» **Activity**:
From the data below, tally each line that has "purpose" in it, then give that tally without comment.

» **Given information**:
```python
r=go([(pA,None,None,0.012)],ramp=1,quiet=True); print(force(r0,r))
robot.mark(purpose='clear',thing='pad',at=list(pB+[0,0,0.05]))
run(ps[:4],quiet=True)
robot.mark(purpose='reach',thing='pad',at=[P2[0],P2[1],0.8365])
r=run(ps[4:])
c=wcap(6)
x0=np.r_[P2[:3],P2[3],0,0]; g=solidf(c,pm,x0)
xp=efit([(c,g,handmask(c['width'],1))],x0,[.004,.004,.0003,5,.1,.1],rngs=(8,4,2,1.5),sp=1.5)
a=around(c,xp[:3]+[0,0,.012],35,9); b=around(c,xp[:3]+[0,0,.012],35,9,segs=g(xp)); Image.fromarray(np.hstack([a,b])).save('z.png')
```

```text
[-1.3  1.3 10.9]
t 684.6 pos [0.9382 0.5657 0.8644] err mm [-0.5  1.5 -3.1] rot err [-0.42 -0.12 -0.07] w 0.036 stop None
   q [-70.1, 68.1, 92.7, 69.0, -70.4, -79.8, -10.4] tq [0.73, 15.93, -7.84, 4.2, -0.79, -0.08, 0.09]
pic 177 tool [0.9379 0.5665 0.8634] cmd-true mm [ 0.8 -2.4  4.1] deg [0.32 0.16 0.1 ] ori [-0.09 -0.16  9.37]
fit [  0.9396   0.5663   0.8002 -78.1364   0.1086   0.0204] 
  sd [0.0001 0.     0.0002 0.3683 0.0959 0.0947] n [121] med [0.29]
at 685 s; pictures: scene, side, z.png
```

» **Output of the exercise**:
2